Plusieurs moteurs de recherche tels que Ecosia, Lilo, Qwant, ou encore DuckDuckGo mettent au centre une action écoresponsable pour prévenir la pollution numérique. En proposant une compensation carbone, une recherche effectuée sur les moteurs contribue à une action positive pour l’environnement. Un autre réflexe soucieux de l’écologie consiste également à mettre les sites les plus visités en favoris afin d’éviter le retour à la case départ des moteurs de recherche. 

Privilégier la réparation et le réemploi

Il n’est plus inconnu que le processus de fabrication des numériques est une des principales origines de la pollution. Afin d’éviter le cycle infernal, il est plus judicieux et responsable de procéder à la réparation des outils numériques en cas de souci plutôt que de les remplacer immédiatement. Il faut également cesser d’être continuellement tenté par des ordinateurs toujours plus performants, plus alléchants et plus grands. Enfin, l’achat en seconde main constitue aussi un geste écoresponsable en faveur de l’environnement. 

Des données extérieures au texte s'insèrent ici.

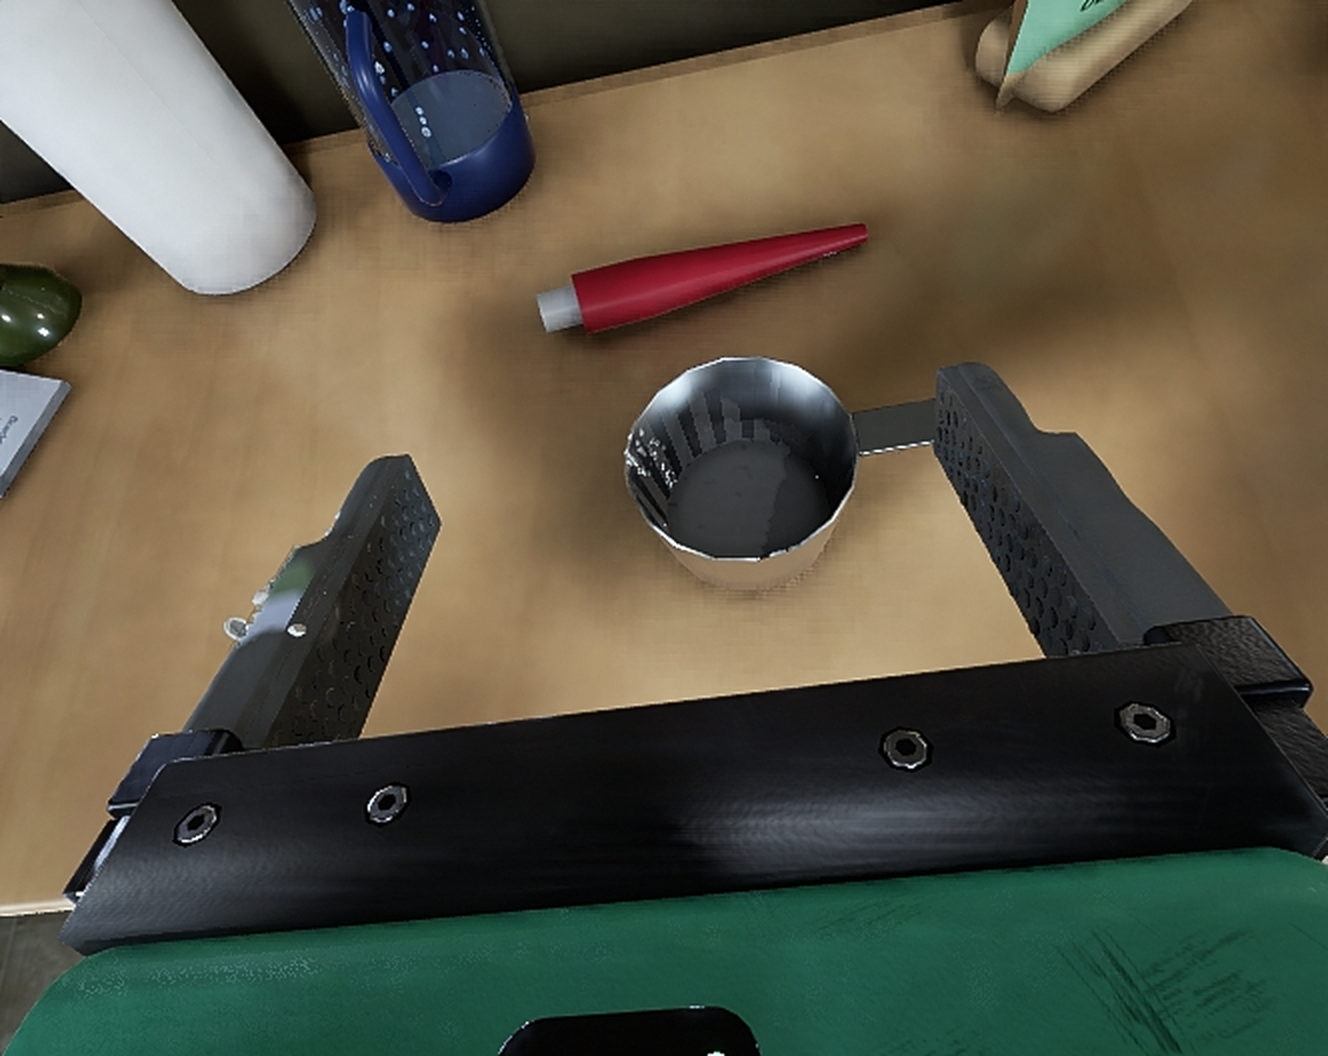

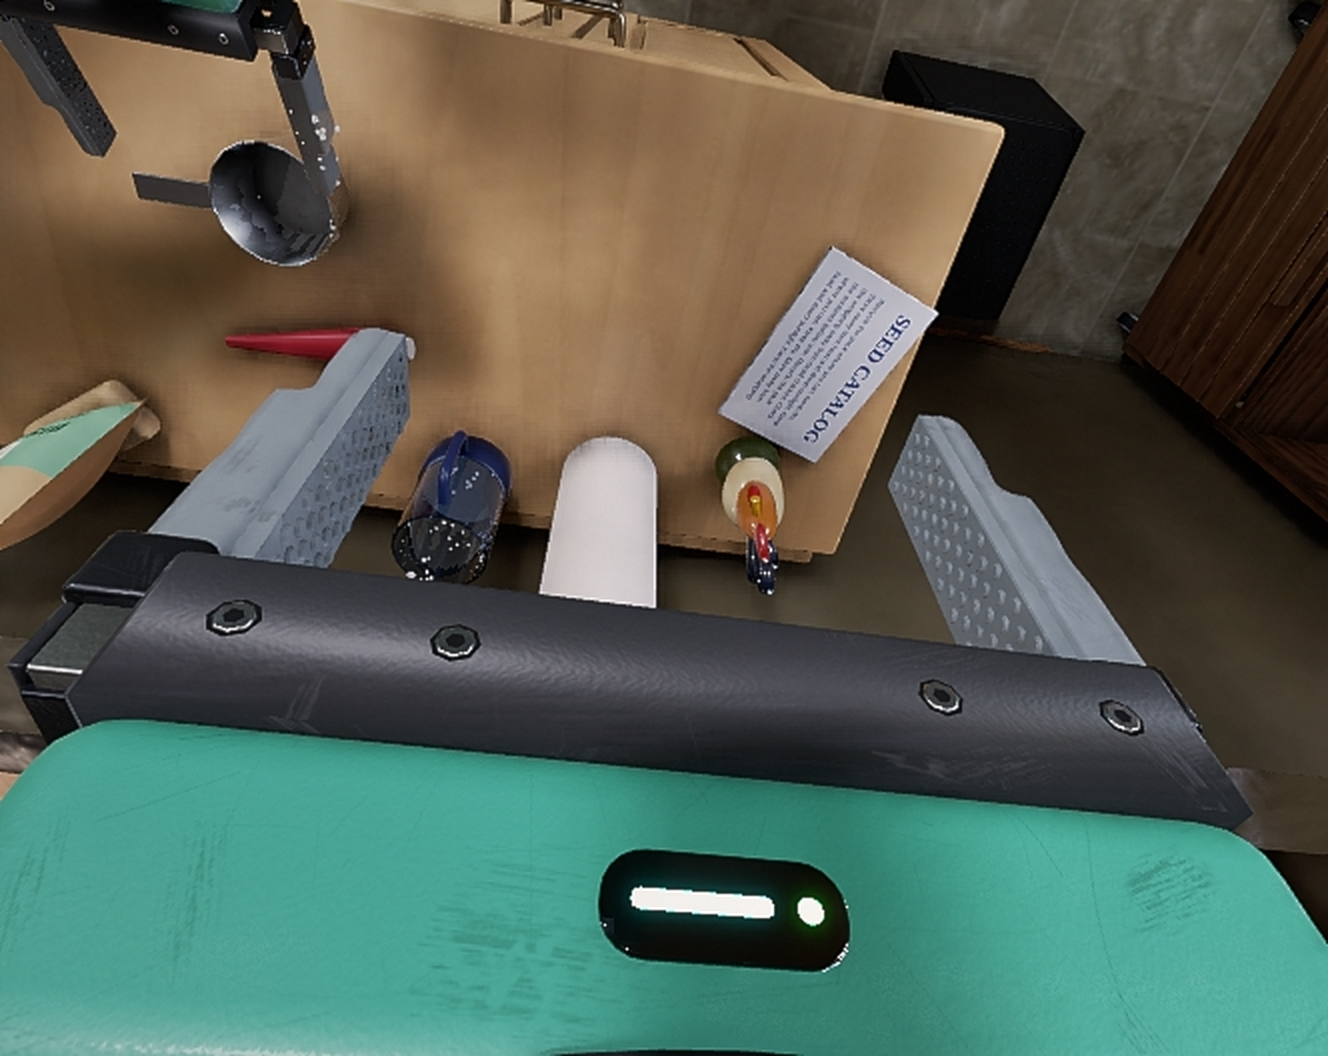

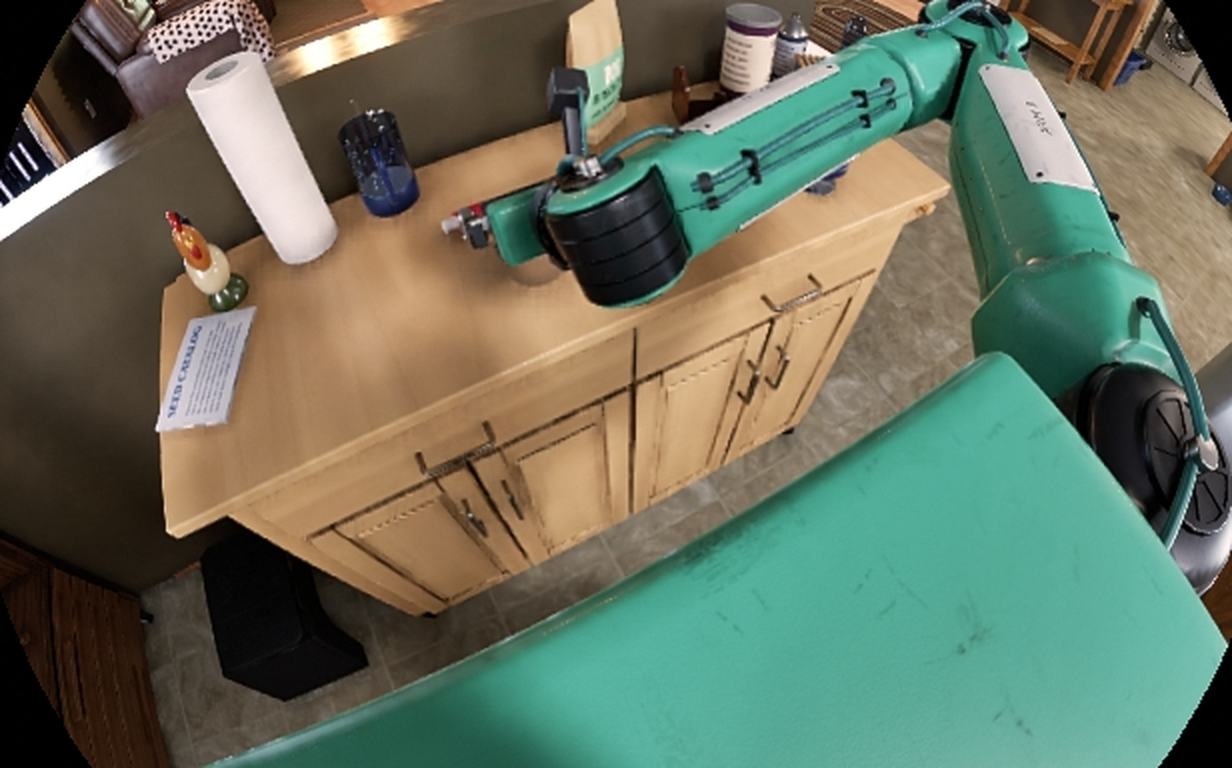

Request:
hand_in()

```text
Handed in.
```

Le streaming qui ne pollue pas, est-ce possible ? 

Une étude a précisé que la consommation totale des vidéos en ligne a généré plus de 300 millions de tonnes de CO2 en 2018. Aujourd’hui, la pollution numérique dépasse celle du transport aérien avec pour principal responsable le streaming vidéo. Sans pour autant résoudre totalement le problème, certaines actions réduisent la pollution. Cela consiste notamment à limiter à une heure par jour le streaming vidéo en plus de le regarder à basse définition. Par ailleurs, à la place du 4G ou du 5G, il faut privilégier le Wi-fi qui est bien moins énergivore.